Barbados’ main opposition Democratic Labour Party (DLP) is pushing for ironclad protections to prevent the National Insurance and Social Security Service (NISSS) from being exploited as a slush fund for general government expenditure, warning that the newly launched Cost of Living Cash Credit programme puts working Barbadians’ collective retirement savings in jeopardy without formal, enforceable reimbursement guarantees. While the party has publicly welcomed the targeted relief aimed at struggling households, DLP Chairman Senator Ryan Walters—who also serves as the opposition’s Shadow Minister for Finance and Economic Affairs—outlined the party’s deep reservations in an official statement released Thursday. Walters argued that the ruling government’s choice to draw on the national insurance scheme to administer a major social policy creates unnecessary risk for the decades of pooled contributions held on behalf of Barbadian workers.
The Cost of Living Cash Credit programme was crafted as a targeted policy response to skyrocketing living costs, designed to deliver direct financial support to roughly 60,000 Barbadian citizens, with priority given to retired pensioners and low-income vulnerable households. Eligible recipients receive a one-time monthly stipend of 100 Barbadian dollars over 12 months, intended to offset the pressure of ongoing global inflation that has driven up prices for domestic goods and basic services across the island. Administration of the programme was assigned to NISSS specifically to cut through red tape: government planners argued that leveraging the agency’s existing infrastructure would eliminate the delays that typically plague new government welfare programmes, ensuring funds reach qualifying households quickly.
In his statement, Walters acknowledged that the announcement of the relief programme has brought much-needed relief to many households grappling with cost pressures. “The Democratic Labour Party acknowledges as necessary and timely any effort to cushion the most at-risk in our society,” he noted. But despite backing the core goal of supporting vulnerable communities, Walters raised urgent alarms over the complete lack of transparency around how and when the NISSS will be repaid for the stipend disbursements.
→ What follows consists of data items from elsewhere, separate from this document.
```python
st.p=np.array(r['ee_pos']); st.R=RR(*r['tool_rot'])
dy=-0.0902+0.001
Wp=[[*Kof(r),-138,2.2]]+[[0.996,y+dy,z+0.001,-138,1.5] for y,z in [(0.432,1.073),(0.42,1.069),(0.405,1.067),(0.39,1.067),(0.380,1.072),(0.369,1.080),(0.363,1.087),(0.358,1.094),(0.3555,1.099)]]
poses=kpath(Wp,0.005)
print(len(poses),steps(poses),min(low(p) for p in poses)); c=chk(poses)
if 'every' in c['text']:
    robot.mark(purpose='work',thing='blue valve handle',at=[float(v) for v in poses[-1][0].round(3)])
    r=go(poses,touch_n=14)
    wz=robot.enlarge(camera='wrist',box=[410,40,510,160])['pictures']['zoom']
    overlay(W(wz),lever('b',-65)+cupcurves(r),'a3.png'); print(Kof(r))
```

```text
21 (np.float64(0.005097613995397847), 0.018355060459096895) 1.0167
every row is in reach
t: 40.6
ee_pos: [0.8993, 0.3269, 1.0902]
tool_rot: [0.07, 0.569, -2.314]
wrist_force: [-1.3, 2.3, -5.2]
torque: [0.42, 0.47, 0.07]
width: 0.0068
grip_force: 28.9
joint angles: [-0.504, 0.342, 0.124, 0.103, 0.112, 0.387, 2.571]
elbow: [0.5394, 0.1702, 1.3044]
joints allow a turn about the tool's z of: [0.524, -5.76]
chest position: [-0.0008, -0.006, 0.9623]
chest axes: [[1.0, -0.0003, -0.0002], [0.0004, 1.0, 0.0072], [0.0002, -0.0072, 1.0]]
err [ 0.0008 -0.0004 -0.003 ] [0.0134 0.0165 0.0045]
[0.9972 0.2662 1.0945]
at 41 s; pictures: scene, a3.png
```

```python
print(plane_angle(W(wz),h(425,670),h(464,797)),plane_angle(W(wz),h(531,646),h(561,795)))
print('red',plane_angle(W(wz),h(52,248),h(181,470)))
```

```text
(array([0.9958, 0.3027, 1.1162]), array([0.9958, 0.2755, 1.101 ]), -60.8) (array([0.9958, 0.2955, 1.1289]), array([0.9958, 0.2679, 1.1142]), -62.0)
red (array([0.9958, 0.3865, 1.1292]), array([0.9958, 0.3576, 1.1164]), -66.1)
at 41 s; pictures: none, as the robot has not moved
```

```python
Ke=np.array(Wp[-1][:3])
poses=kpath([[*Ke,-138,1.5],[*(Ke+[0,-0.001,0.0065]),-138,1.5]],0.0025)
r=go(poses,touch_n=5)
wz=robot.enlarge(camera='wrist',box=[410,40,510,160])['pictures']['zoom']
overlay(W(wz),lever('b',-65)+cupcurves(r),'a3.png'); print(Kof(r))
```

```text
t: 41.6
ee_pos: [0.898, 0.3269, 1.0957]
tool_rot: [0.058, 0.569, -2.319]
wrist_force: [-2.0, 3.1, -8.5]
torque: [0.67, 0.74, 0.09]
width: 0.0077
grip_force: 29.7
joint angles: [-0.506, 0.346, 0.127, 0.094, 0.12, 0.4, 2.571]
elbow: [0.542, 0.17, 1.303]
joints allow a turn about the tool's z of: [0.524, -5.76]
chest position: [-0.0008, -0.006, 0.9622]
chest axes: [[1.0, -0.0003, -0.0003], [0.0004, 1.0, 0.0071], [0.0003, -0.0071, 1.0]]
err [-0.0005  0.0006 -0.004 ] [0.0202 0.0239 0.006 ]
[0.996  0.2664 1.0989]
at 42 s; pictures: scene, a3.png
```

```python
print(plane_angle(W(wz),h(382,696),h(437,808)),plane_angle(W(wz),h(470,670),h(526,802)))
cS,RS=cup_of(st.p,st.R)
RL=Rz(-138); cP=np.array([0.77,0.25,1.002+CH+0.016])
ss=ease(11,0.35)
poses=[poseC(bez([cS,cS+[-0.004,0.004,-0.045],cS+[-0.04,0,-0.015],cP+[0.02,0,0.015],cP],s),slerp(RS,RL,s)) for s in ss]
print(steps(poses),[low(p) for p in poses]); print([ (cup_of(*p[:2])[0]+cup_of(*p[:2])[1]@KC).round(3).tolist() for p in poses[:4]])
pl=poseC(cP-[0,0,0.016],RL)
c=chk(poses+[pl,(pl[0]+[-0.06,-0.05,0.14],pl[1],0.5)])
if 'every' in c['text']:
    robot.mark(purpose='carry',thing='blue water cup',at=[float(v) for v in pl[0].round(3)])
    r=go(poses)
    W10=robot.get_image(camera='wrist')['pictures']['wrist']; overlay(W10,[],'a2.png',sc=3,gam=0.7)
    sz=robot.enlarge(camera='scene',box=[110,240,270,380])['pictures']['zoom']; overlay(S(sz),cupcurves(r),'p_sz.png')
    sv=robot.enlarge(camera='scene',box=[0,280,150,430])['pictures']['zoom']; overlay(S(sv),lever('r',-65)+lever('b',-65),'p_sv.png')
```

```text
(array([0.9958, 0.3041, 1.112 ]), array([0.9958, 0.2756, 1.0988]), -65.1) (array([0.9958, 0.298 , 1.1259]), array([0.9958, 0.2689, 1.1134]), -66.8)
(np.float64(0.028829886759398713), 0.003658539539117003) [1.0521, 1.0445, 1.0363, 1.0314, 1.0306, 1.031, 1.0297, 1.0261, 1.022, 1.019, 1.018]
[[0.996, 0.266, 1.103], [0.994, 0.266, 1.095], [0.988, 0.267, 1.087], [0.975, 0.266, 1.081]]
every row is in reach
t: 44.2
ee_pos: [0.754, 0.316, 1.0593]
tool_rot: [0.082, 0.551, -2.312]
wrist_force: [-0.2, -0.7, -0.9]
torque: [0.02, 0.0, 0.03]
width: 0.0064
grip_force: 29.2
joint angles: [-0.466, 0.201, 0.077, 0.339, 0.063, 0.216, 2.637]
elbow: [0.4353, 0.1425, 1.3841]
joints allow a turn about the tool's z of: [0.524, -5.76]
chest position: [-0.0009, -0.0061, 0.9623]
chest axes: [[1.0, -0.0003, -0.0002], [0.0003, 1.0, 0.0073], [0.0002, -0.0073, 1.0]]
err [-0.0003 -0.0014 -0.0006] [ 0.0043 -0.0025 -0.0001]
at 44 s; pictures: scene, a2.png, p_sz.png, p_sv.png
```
He pointed to a clear precedent of questionable fiscal practice from the ruling administration, referencing last year’s Solidarity Allowance programme—another welfare initiative that also drew on NISSS funds, for which the public still has not received a full public accounting confirming the fund was fully repaid by the central government.
“This raises a fundamental question: is government fully reimbursing the NIS for these payments?” Walters asked. He emphasized that the national insurance fund is not a general piggybank for government spending: “The NIS is not a general revenue account. It is the collective savings of Barbadian workers, intended to secure pensions and benefits for generations.”
The DLP’s concerns are amplified by the already fragile financial position of the NISSS, which has endured a string of major economic shocks over the past 10 years. These include the 2018 national debt restructuring exercise that imposed significant losses on public funds, followed by the widespread economic disruption caused by the COVID-19 pandemic, which hit NISSS contribution levels and strained payout capacity. Walters also drew public attention to the unexplained delay of the NISSS’s mandatory actuarial review, a routine assessment that was scheduled for completion by 2025. This independent review is the primary tool used to evaluate whether the fund has sufficient assets to meet its long-term pension and benefit obligations to current and future retirees.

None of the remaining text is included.